Hina considered the offer for less than half a second. "Please," she said.
"I'll let you know what I find." Goto nodded to her. Hina drove the RideVendor back toward home, leaving Goto to collect the Cell Medals.
Results weren't expected immediately, and Hina was both unsurprised and somewhat disappointed to hear that Ankh's phone had gone in the general direction of Narita before being shut off. Goto could try something else to track it, he said, but it would take some time. Goto also mentioned that he would appreciate if word of his doing this particular favor didn't get spread around, which Hina assumed meant that he was doing it without his boss's knowledge.
"Thank you," she said, trying to convey how much the gesture meant to her.
"It's nothing," Goto said. "Hino's my friend, too, and Ankh, well. Ankh is Ankh."

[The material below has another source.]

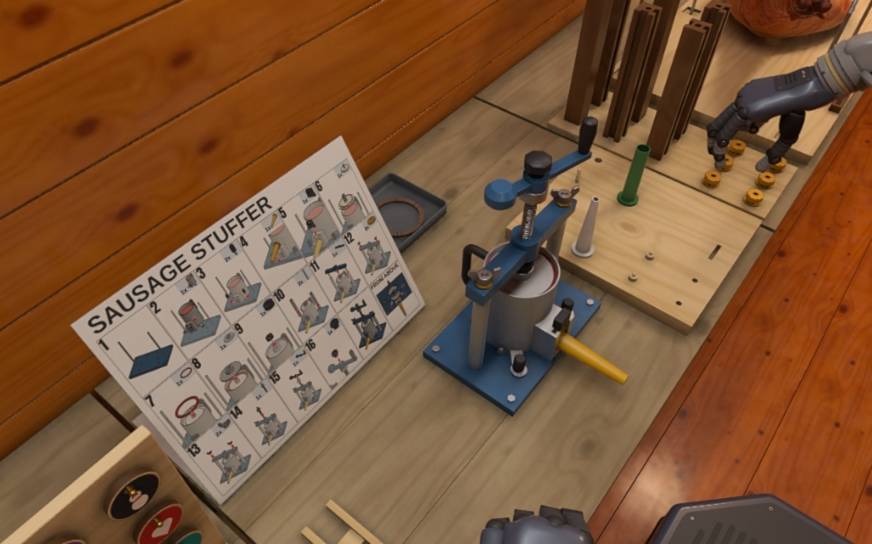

Hina was tired enough to laugh at that, grateful that Goto had hung up before the slightly hysterical giggle found its way out, but then she found herself playing a waiting game. Waiting to see if Ankh answered the phone, waiting to see if Eiji had healed enough to wake up, waiting to see if Goto could find Ankh, waiting for her grades, although the latter seemed less important with each passing day. The day that Hina found out through what she refused to classify as eavesdropping that Eiji's parents were moving him out of the hospital into longer-term care was a difficult day, for all that she memorized every piece of information she overheard.
One week to the day after Ankh had left, Goto sent the location of his phone. Ankh had apparently finally turned it back on, she saw, and he was in Sendai. "What's in Sendai?" Goto asked, innocently enough.

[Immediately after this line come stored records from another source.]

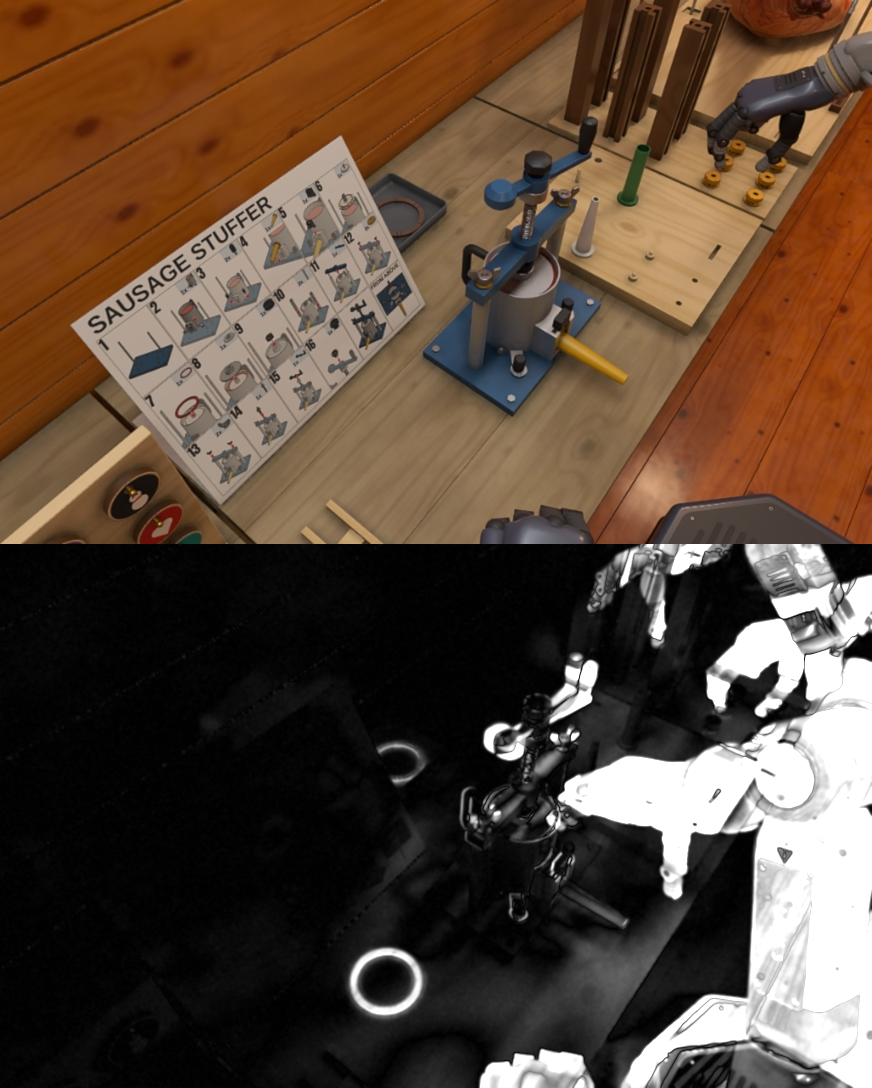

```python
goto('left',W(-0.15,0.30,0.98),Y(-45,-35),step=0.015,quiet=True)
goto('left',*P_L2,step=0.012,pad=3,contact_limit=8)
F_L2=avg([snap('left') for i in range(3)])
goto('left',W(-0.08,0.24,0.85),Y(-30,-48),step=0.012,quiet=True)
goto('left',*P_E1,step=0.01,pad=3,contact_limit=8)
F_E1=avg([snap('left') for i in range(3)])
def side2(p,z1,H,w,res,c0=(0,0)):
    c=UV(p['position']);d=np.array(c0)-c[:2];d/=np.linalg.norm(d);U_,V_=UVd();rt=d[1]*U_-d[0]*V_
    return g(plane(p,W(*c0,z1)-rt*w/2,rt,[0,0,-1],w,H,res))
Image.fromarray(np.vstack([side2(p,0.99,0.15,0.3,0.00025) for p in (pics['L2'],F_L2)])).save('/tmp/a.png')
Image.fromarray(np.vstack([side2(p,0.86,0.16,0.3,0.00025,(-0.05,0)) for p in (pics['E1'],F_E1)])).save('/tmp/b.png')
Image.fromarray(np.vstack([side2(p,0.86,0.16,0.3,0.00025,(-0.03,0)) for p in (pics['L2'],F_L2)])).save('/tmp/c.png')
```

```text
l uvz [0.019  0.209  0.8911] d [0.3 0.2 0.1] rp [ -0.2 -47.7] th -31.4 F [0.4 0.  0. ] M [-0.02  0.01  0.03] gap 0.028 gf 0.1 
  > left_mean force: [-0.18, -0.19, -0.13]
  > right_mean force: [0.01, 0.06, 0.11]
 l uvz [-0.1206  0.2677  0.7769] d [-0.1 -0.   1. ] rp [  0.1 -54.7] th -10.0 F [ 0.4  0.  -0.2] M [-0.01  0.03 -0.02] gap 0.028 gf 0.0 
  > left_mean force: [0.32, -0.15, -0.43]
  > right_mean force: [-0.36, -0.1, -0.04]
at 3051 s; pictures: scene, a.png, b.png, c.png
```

"I have no idea," Hina said, with perfect honesty. She had no idea what Ankh was doing, but Goto had sent her a small executable file that would allow her to use her phone to continue to track Ankh's. She was on a train heading northward within the hour.

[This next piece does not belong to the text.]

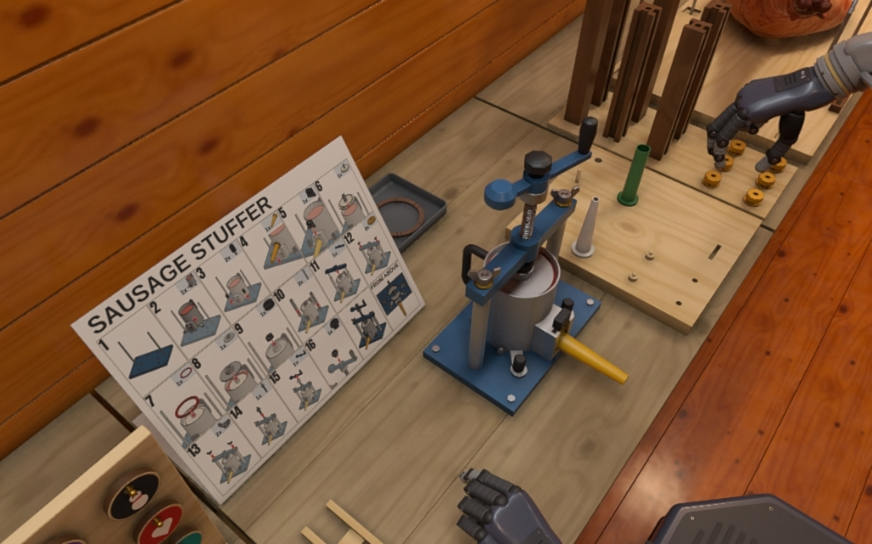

Whatever Hina had expected to find, Ankh toying with a Yummy wasn't it; it was in its larval form and hadn't matured, and he was dancing backwards to avoid its increasingly frustrated attacks. He was playing his game in the middle of a busy city street, while passersby filmed the confrontation on their phones, until a stray burst of flame set a nearby tree on fire. Hina reached them just as the crowd scattered.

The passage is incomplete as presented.